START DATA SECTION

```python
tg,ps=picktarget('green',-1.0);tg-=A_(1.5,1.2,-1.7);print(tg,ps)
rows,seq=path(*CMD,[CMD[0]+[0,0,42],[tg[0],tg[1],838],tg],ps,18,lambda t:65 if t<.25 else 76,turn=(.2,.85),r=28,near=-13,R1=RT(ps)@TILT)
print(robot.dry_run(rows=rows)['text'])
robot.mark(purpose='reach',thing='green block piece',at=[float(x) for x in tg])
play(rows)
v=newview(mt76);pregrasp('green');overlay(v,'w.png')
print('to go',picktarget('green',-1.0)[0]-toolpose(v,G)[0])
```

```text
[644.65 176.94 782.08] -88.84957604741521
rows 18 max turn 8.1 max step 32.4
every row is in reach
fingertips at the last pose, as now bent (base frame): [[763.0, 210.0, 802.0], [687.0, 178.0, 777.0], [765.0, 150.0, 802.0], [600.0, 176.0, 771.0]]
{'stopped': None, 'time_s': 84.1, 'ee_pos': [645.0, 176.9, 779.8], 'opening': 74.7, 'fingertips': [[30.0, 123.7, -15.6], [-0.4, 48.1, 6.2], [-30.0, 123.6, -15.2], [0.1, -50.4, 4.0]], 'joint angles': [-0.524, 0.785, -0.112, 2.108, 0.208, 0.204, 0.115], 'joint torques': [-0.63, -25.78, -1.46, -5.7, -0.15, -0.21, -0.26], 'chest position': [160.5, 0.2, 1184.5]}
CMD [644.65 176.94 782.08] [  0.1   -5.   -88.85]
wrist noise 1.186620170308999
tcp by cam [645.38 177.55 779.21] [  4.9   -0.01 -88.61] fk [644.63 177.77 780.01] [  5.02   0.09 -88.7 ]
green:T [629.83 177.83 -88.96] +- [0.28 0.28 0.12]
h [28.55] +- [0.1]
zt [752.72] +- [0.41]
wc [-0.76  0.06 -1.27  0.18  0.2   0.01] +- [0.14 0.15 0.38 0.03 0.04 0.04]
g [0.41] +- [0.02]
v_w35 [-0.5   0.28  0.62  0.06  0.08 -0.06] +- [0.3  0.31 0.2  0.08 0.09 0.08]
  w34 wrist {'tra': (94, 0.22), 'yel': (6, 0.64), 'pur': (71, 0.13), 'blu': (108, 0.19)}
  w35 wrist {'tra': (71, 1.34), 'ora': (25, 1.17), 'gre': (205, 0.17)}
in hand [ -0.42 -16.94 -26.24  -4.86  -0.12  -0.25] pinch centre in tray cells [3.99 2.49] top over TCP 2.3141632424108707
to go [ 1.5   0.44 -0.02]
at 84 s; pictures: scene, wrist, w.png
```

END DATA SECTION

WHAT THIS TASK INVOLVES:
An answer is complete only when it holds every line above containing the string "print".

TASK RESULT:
tg,ps=picktarget('green',-1.0);tg-=A_(1.5,1.2,-1.7);print(tg,ps)
print(robot.dry_run(rows=rows)['text'])
print('to go',picktarget('green',-1.0)[0]-toolpose(v,G)[0])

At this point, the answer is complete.